Byungsoo stayed in the hospital for three weeks. The rehabilitation began on day four — exercises for the right arm, the right leg, the specific, repetitive motions that neurological recovery demanded, the slow rebuilding of connections that the stroke had severed.

He approached rehabilitation the way he’d approached everything in his life: methodically, without complaint, with the specific, patient intensity of a man who believed that effort was its own reward and that results were a side effect of consistent work.

The right hand came back first. Not fully — not the precise, strong grip of a man who had pressed metal for three decades. But enough. Enough to hold a teacup. Enough to hold a fishing rod. Enough to hold a grandchild’s hand with the gentle, steady pressure that was Cho Byungsoo’s version of an embrace.

The right leg followed. Slower. More reluctant. The specific, frustrating timeline of neurological recovery, where progress was measured in millimeters rather than meters and patience was not a virtue but a requirement.

Daniel visited every day. Not because the hospital required it — because the tree required it. The jade tree in the garden needed watering on Tuesdays, and watering the tree had become, in Daniel’s mind, inseparable from visiting his father — the two acts connected by the specific, unbreakable logic of a man who had asked his son to care for two things and whose son could not do one without doing the other.

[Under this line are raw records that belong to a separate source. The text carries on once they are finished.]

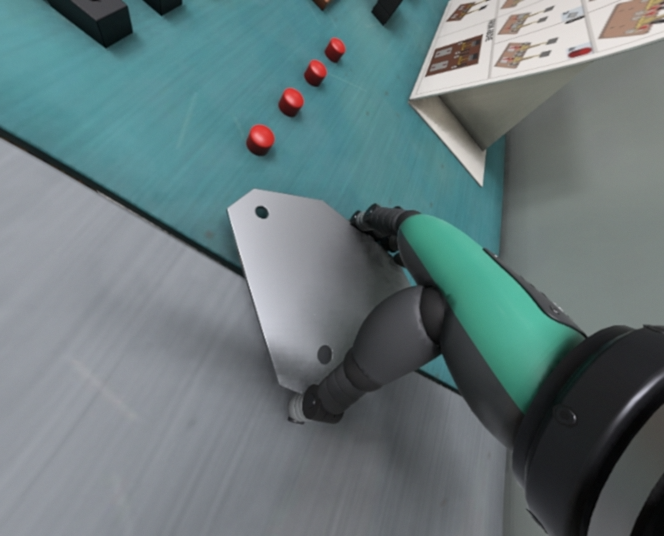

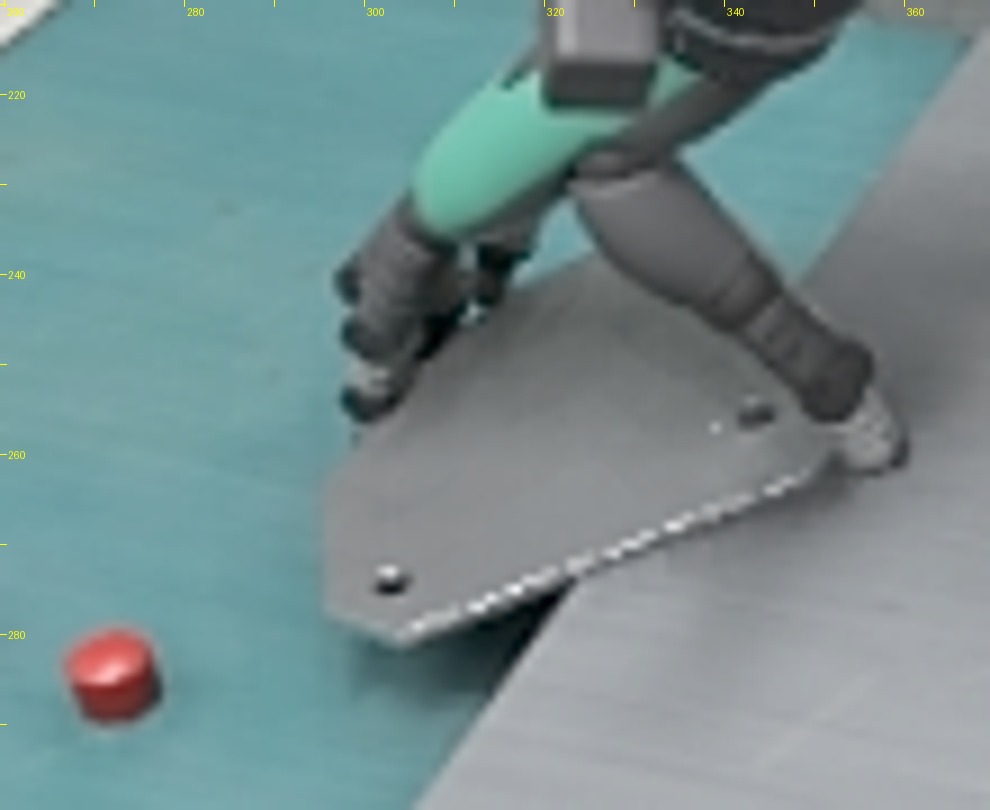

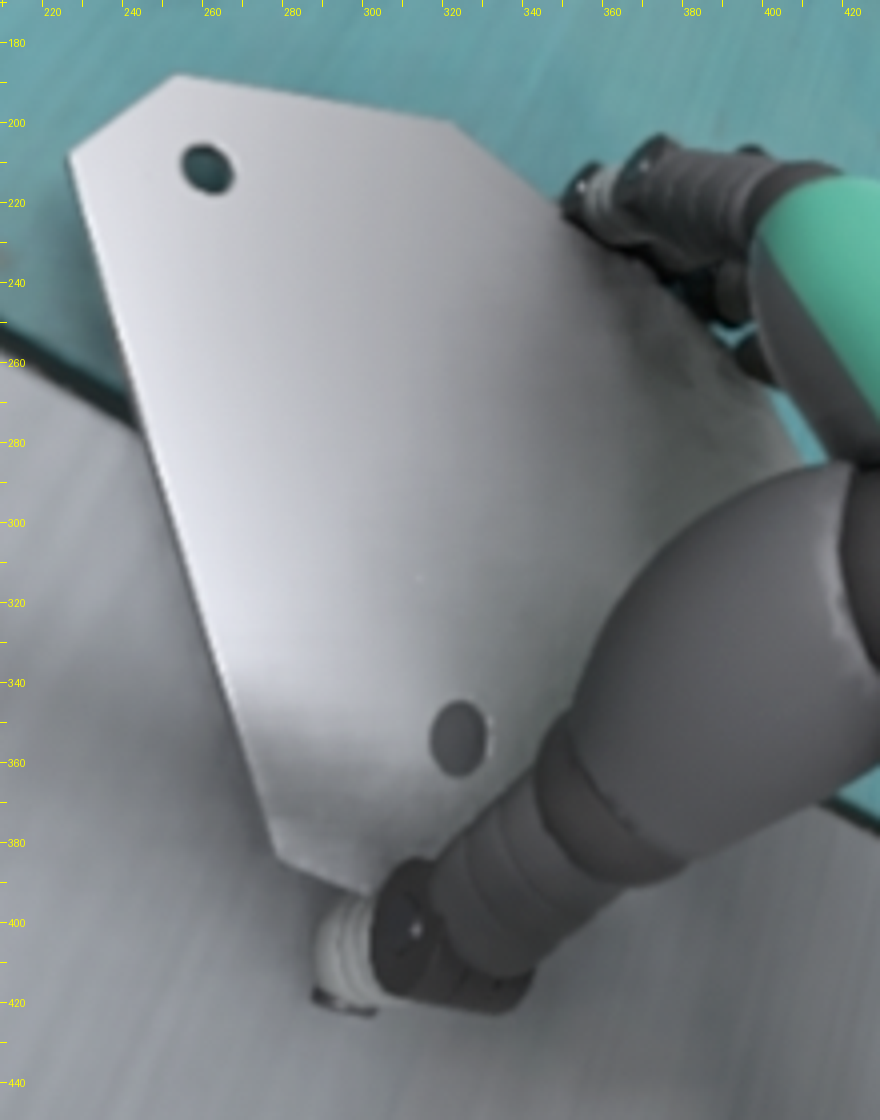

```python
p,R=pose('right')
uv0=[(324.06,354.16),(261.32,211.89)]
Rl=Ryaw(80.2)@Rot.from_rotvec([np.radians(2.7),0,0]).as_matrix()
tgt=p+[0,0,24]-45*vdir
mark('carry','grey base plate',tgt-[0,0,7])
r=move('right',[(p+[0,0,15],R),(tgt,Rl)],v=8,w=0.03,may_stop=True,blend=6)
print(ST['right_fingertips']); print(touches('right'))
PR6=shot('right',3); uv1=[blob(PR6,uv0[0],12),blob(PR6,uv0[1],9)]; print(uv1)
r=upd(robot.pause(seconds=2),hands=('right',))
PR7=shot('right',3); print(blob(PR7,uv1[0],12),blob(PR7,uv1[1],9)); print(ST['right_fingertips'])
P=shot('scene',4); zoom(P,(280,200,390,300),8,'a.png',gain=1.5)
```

Soonyoung was at the hospital more than Daniel — she arrived at 7 AM and left at 9 PM, bringing food that the nurses had stopped trying to compete with and managing the rehabilitation schedule with the organizational authority that she applied to everything.

“The exercises are too gentle,” she told the physical therapist. “His grip strength is weak because the exercises are weak. Give him harder exercises.”

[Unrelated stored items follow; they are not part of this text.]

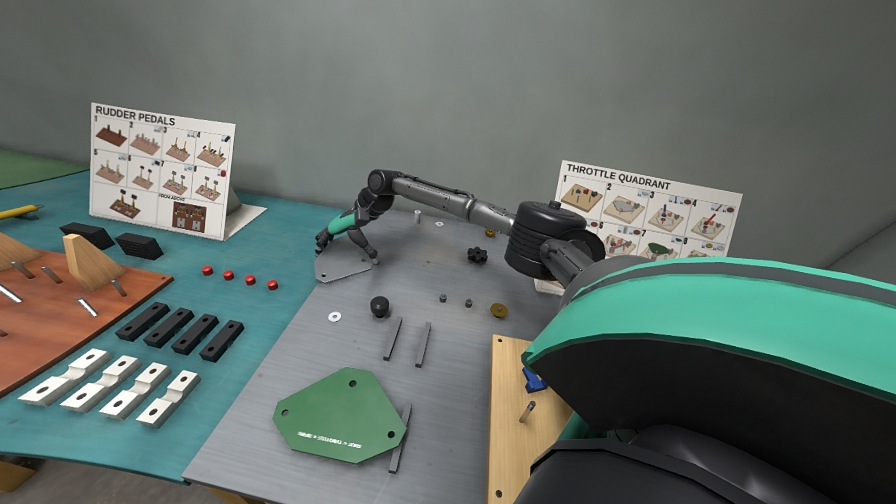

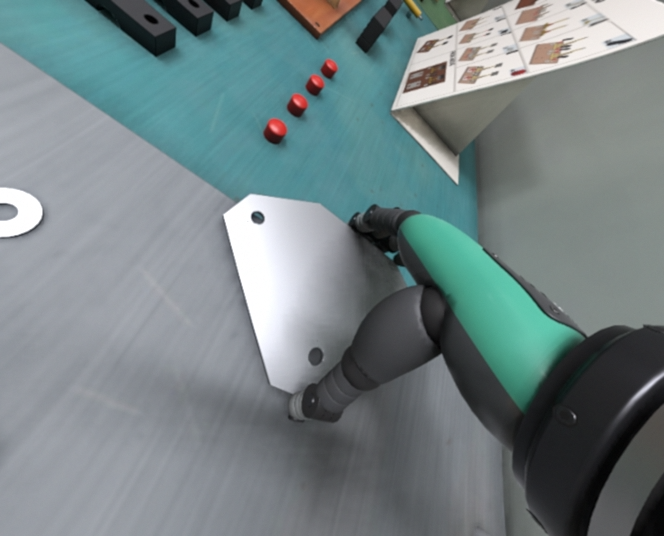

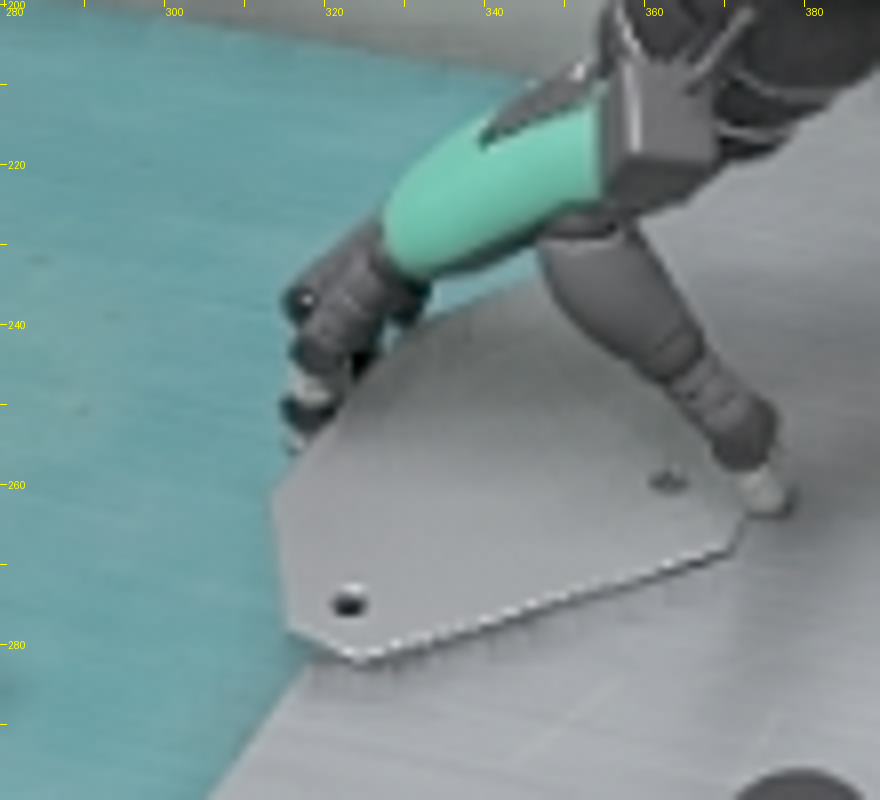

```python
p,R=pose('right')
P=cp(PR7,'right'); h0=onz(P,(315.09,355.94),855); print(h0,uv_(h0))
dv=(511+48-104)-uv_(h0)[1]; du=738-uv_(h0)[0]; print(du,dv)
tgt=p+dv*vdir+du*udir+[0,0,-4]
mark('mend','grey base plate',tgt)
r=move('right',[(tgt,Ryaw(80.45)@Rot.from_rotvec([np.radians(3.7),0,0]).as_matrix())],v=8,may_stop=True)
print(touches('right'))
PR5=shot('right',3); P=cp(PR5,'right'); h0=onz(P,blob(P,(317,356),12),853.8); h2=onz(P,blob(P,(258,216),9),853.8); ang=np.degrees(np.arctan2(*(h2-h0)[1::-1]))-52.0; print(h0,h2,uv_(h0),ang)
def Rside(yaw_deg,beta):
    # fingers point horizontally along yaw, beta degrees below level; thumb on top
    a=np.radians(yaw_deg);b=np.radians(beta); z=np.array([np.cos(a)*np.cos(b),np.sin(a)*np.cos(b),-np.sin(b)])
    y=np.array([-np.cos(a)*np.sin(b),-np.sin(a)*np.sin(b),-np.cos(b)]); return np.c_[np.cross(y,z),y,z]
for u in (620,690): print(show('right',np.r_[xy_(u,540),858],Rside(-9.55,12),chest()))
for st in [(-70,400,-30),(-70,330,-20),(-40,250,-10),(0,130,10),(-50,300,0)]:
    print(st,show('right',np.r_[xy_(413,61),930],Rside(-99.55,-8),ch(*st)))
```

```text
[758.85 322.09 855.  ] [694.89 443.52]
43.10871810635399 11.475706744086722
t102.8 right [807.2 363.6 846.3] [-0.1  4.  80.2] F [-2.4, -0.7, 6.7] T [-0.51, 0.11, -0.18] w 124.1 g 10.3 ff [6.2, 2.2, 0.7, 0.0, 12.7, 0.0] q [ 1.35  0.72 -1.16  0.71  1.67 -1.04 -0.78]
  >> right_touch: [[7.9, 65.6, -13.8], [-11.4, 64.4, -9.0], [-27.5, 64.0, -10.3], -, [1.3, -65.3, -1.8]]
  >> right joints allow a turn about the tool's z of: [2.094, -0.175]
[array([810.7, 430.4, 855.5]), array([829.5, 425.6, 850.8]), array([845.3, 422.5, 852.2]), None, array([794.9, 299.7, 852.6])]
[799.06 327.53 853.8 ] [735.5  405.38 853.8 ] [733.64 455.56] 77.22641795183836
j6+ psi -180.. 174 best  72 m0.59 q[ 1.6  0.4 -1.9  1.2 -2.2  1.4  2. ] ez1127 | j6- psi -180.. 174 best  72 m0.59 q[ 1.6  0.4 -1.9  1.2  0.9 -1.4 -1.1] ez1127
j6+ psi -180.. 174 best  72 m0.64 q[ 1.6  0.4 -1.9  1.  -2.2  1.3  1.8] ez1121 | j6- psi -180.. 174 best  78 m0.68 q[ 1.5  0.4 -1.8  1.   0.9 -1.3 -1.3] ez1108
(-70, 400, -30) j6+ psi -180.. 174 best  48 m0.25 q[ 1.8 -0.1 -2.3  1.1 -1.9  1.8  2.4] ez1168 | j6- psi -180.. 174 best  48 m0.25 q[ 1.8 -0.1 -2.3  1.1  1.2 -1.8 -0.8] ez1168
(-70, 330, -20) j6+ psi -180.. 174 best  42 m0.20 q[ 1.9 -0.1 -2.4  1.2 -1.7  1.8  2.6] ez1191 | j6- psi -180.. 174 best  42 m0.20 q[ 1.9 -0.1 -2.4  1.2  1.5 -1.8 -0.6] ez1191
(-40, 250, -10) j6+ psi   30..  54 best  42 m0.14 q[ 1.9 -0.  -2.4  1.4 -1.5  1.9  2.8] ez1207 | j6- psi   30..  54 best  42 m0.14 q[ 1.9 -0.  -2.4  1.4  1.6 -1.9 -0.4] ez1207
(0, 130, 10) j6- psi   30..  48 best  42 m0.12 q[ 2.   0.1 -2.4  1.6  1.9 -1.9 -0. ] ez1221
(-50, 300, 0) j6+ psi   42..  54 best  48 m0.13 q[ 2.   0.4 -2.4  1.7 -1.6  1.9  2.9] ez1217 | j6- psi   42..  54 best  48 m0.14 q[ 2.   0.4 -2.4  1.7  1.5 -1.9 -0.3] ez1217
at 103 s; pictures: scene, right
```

“Mrs. Cho, the rehabilitation protocol—”

“The rehabilitation protocol was designed for average patients. My husband is not average. My husband pressed metal for thirty years. His hands are stronger than the protocol assumes. Challenge him.”

The therapist, who had been practicing rehabilitation medicine for fifteen years and who had never encountered a patient’s wife who critiqued the protocol with the authority of a quality control supervisor, adjusted the exercises. Byungsoo’s grip strength improved by 40% in two weeks, which the therapist attributed to the adjusted protocol and which Soonyoung attributed to the galbi she’d been smuggling into the hospital in her oversized handbag.

“Galbi is medicine,” she told Daniel. “The doctors prescribe pills. I prescribe protein. The combination is more effective than either alone.”

“That’s not how medicine works, Umma.”

“That’s exactly how medicine works. The body needs two things: repair materials and motivation. The pills provide the repair materials. The galbi provides the motivation. A man who knows that galbi is waiting for him has a reason to get his hand working again.”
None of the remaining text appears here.